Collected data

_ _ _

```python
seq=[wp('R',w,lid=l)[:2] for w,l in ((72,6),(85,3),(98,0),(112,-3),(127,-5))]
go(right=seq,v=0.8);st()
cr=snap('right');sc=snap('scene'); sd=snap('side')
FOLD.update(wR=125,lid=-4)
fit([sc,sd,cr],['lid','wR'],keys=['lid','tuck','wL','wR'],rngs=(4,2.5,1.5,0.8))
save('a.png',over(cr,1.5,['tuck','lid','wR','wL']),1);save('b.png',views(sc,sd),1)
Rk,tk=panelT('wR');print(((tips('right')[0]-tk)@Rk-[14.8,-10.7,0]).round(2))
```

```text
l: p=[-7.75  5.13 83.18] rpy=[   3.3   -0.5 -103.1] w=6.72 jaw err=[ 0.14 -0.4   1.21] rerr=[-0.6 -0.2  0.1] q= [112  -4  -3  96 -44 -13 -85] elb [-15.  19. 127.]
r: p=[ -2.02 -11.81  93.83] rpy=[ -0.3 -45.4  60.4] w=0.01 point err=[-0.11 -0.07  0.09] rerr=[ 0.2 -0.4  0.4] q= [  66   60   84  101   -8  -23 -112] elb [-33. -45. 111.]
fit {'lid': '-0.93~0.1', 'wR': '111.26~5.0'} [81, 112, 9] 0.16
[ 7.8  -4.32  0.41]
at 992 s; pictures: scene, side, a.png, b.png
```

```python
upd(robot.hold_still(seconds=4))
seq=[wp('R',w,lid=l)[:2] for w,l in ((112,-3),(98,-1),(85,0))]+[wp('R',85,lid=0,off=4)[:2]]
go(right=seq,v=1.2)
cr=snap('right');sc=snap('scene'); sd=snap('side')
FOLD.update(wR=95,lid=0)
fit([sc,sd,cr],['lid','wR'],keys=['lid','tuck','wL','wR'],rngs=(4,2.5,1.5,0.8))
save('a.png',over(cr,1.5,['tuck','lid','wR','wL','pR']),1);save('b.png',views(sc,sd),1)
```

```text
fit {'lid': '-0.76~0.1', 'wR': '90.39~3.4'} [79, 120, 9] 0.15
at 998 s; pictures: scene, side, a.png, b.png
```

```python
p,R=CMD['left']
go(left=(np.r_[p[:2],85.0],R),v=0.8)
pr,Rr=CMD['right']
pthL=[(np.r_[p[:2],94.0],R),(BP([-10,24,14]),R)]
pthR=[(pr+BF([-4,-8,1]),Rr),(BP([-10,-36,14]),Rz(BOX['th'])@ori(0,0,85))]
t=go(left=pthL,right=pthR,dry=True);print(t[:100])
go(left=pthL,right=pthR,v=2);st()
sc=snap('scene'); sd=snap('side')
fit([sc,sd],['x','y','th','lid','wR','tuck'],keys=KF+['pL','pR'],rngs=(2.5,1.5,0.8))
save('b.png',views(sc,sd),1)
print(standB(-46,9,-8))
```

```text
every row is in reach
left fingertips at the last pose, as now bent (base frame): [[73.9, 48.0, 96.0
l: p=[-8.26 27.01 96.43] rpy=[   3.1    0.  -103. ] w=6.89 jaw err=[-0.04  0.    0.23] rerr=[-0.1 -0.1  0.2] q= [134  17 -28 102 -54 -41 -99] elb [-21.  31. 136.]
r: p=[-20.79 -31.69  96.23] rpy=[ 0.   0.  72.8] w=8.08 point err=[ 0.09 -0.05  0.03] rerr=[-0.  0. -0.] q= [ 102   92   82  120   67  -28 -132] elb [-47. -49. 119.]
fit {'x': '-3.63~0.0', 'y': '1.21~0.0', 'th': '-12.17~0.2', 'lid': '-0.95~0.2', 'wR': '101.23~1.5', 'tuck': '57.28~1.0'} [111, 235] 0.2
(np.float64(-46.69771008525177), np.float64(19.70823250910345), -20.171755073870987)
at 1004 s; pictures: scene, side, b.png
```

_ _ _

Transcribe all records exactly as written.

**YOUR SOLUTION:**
```python
seq=[wp('R',w,lid=l)[:2] for w,l in ((72,6),(85,3),(98,0),(112,-3),(127,-5))]
go(right=seq,v=0.8);st()
cr=snap('right');sc=snap('scene'); sd=snap('side')
FOLD.update(wR=125,lid=-4)
fit([sc,sd,cr],['lid','wR'],keys=['lid','tuck','wL','wR'],rngs=(4,2.5,1.5,0.8))
save('a.png',over(cr,1.5,['tuck','lid','wR','wL']),1);save('b.png',views(sc,sd),1)
Rk,tk=panelT('wR');print(((tips('right')[0]-tk)@Rk-[14.8,-10.7,0]).round(2))
```

```text
l: p=[-7.75  5.13 83.18] rpy=[   3.3   -0.5 -103.1] w=6.72 jaw err=[ 0.14 -0.4   1.21] rerr=[-0.6 -0.2  0.1] q= [112  -4  -3  96 -44 -13 -85] elb [-15.  19. 127.]
r: p=[ -2.02 -11.81  93.83] rpy=[ -0.3 -45.4  60.4] w=0.01 point err=[-0.11 -0.07  0.09] rerr=[ 0.2 -0.4  0.4] q= [  66   60   84  101   -8  -23 -112] elb [-33. -45. 111.]
fit {'lid': '-0.93~0.1', 'wR': '111.26~5.0'} [81, 112, 9] 0.16
[ 7.8  -4.32  0.41]
at 992 s; pictures: scene, side, a.png, b.png
```

```python
upd(robot.hold_still(seconds=4))
seq=[wp('R',w,lid=l)[:2] for w,l in ((112,-3),(98,-1),(85,0))]+[wp('R',85,lid=0,off=4)[:2]]
go(right=seq,v=1.2)
cr=snap('right');sc=snap('scene'); sd=snap('side')
FOLD.update(wR=95,lid=0)
fit([sc,sd,cr],['lid','wR'],keys=['lid','tuck','wL','wR'],rngs=(4,2.5,1.5,0.8))
save('a.png',over(cr,1.5,['tuck','lid','wR','wL','pR']),1);save('b.png',views(sc,sd),1)
```

```text
fit {'lid': '-0.76~0.1', 'wR': '90.39~3.4'} [79, 120, 9] 0.15
at 998 s; pictures: scene, side, a.png, b.png
```

```python
p,R=CMD['left']
go(left=(np.r_[p[:2],85.0],R),v=0.8)
pr,Rr=CMD['right']
pthL=[(np.r_[p[:2],94.0],R),(BP([-10,24,14]),R)]
pthR=[(pr+BF([-4,-8,1]),Rr),(BP([-10,-36,14]),Rz(BOX['th'])@ori(0,0,85))]
t=go(left=pthL,right=pthR,dry=True);print(t[:100])
go(left=pthL,right=pthR,v=2);st()
sc=snap('scene'); sd=snap('side')
fit([sc,sd],['x','y','th','lid','wR','tuck'],keys=KF+['pL','pR'],rngs=(2.5,1.5,0.8))
save('b.png',views(sc,sd),1)
print(standB(-46,9,-8))
```

```text
every row is in reach
left fingertips at the last pose, as now bent (base frame): [[73.9, 48.0, 96.0
l: p=[-8.26 27.01 96.43] rpy=[   3.1    0.  -103. ] w=6.89 jaw err=[-0.04  0.    0.23] rerr=[-0.1 -0.1  0.2] q= [134  17 -28 102 -54 -41 -99] elb [-21.  31. 136.]
r: p=[-20.79 -31.69  96.23] rpy=[ 0.   0.  72.8] w=8.08 point err=[ 0.09 -0.05  0.03] rerr=[-0.  0. -0.] q= [ 102   92   82  120   67  -28 -132] elb [-47. -49. 119.]
fit {'x': '-3.63~0.0', 'y': '1.21~0.0', 'th': '-12.17~0.2', 'lid': '-0.95~0.2', 'wR': '101.23~1.5', 'tuck': '57.28~1.0'} [111, 235] 0.2
(np.float64(-46.69771008525177), np.float64(19.70823250910345), -20.171755073870987)
at 1004 s; pictures: scene, side, b.png
```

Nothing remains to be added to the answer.